The fatigue crack propagation behavior of the high-temperature Ti-alloy IMI 834 was investigated at a test temperature of 500°C under different environmental conditions: vacuum, laboratory air, and Ar=50% relative humidity. Two different microstructures were compared, a pure lamellar and a bi-modal structure, consisting of 20% equiaxed primary a phase in a lamellar matrix. Crack propagation tests were carried out on CT-specimens under constant amplitude sinusoidal loading conditions with a frequency of 30 Hz at R=0.1 and R=0.6. The results showed for example, that at R=0.6 fatigue crack propagation for both microstructures occurred at much lower near threshold K- values (4 MPa-m1/2) in the two aggressive environments (air, humid Ar) as compared to those measured in vacuum (10 MPa-m1/2).

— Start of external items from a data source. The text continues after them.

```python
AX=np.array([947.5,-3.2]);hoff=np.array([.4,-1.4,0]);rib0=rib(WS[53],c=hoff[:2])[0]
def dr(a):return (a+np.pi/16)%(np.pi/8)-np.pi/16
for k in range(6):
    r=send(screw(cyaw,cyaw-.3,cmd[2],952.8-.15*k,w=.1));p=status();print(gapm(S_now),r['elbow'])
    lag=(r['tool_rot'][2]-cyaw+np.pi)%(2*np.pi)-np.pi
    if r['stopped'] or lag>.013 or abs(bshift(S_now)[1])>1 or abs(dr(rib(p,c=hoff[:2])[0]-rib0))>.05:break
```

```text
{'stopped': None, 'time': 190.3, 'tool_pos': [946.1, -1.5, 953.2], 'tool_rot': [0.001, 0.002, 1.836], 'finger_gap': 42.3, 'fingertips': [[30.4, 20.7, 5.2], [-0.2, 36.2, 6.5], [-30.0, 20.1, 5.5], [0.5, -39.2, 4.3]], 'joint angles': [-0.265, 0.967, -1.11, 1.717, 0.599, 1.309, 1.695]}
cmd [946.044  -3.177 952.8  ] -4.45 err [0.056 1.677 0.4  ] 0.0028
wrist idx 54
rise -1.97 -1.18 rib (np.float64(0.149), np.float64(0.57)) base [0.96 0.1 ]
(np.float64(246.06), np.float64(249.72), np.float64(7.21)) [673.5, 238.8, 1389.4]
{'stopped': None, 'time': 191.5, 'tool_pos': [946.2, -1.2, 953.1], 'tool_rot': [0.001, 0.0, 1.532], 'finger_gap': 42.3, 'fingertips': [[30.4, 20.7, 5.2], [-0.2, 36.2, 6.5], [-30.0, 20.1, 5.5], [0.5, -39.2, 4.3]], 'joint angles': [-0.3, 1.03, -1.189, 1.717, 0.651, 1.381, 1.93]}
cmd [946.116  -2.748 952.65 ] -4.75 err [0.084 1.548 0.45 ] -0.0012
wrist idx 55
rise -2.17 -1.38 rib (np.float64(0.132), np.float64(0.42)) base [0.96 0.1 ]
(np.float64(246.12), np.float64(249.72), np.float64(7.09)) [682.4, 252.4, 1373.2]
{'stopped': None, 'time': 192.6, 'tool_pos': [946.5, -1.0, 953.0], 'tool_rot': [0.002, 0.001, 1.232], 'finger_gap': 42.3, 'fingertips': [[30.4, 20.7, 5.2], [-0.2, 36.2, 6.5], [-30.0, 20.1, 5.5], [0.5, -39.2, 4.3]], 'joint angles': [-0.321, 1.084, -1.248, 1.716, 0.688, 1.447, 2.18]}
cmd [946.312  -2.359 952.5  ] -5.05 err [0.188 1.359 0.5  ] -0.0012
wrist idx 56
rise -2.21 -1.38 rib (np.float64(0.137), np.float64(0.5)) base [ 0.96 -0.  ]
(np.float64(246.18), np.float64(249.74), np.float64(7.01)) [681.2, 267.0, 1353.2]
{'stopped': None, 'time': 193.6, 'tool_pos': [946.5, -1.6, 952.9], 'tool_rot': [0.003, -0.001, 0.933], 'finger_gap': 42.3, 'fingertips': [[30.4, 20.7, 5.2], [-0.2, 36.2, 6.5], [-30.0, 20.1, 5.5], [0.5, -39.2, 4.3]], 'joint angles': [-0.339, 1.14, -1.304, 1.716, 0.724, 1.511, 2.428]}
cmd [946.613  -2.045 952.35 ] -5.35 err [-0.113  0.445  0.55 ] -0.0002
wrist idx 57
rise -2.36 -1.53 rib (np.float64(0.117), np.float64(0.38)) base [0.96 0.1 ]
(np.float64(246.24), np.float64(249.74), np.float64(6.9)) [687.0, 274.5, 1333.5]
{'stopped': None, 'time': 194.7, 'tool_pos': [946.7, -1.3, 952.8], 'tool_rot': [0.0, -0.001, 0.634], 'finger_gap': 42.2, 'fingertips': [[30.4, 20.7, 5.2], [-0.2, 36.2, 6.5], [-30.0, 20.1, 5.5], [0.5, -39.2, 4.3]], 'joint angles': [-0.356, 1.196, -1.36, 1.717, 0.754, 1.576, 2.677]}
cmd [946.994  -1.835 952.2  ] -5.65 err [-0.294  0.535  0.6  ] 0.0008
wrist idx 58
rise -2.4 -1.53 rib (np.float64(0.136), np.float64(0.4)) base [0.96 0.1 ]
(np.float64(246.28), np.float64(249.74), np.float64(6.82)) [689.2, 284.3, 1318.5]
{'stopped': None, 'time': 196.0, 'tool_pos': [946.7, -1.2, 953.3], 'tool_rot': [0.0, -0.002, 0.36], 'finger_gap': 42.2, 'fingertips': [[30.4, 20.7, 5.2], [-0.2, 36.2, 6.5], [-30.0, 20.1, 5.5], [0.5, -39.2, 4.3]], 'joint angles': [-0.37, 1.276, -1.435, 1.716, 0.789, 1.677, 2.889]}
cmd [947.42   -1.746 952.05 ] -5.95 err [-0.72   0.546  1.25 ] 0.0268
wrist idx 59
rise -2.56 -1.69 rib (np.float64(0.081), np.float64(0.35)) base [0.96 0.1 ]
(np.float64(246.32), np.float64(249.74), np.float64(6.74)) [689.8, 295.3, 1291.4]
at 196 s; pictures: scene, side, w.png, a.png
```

Furthermore, in an intermediate K-regime (6 to 12 MPa-m1/2) the da/dN-K curves in the aggressive environments exhibited a plateau region with a nearly constant crack propagation rate of about 5x10-8m/cycle. At high growth rates these curves approached those measured in vacuum. The results will be discussed on the basis of fracture surface studies (e.g. cleavage-like features found in the aggressive environments in comparison to a ductile fracture mode in vacuum), through thickness crack front profile analysis, and crack closure measurements.

11:00 am

OXIDATION RESISTANT COATINGS FOR THE O-PHASE: T.J. Jewett, Department of Materials Science and Engineering, SUNY-Stony Brook, Stony Brook, NY 11794-2275

Following the discovery of improved oxidation resistance of Ti-Al-based alloys containing second phase precipitates of Al-rich Ti(Cr,Al)2, a similar approach was suggested for the o-phase. A schematic representation of the Ti-Al-Cr-Nb quaternary system was constructed at 800°C. Subsequently, five alloys, based on the Ti-Al-Cr-Nb quaternary system were prepared in order to probe the phase equilibria between the corresponding Ti2AlX compositions of the Ti-Al-Nb and Ti-Al-Cr ternary systems. The samples were homogenized above the beta-transus then heat treated at 800°C. The resulting phase equilibria and microstructure were evaluated. Additionally, cyclic oxidation studies, at 800 and 900°C were conducted on the heat treated samples to assess their oxidation resistance. Similar behavior for the alloys was observed at 800°C, however, at 900°C the Cr rich alloys experienced significant spalling.

11:20 am

OXIDATION BEHAVIOR OF TERNARY Ti3Al-Nb ALLOY: R.G. Reddy, Yang Li, Department of Metallurgical and Materials Engineering, University of Alabama, P.O. Box 870202, Tuscaloosa, AL 35487-0202

The oxidation behavior of ternary Ti3Al-Nb alloy has been studied in pure oxygen over the temperature range of 750°C to 1100°C. The experiments were carried out using TGA. The oxidation products were analyzed using X-ray diffraction, SEM and EDS. Parabolic rate constants were calculated. An effective activation energy of 268 KJ/mol was deduced. The oxidation products formed are non-continuous protective scale on Ti3Al-Nb alloys. The results showed that oxidation products were mainly a mixture of TiO2 (rutile) and Al2O3 (alumina). For oxidation scale at 1100°C, it exhibited a layered scale of alternate rutile and alumina. The present results were also compared with that of binary Ti3Al.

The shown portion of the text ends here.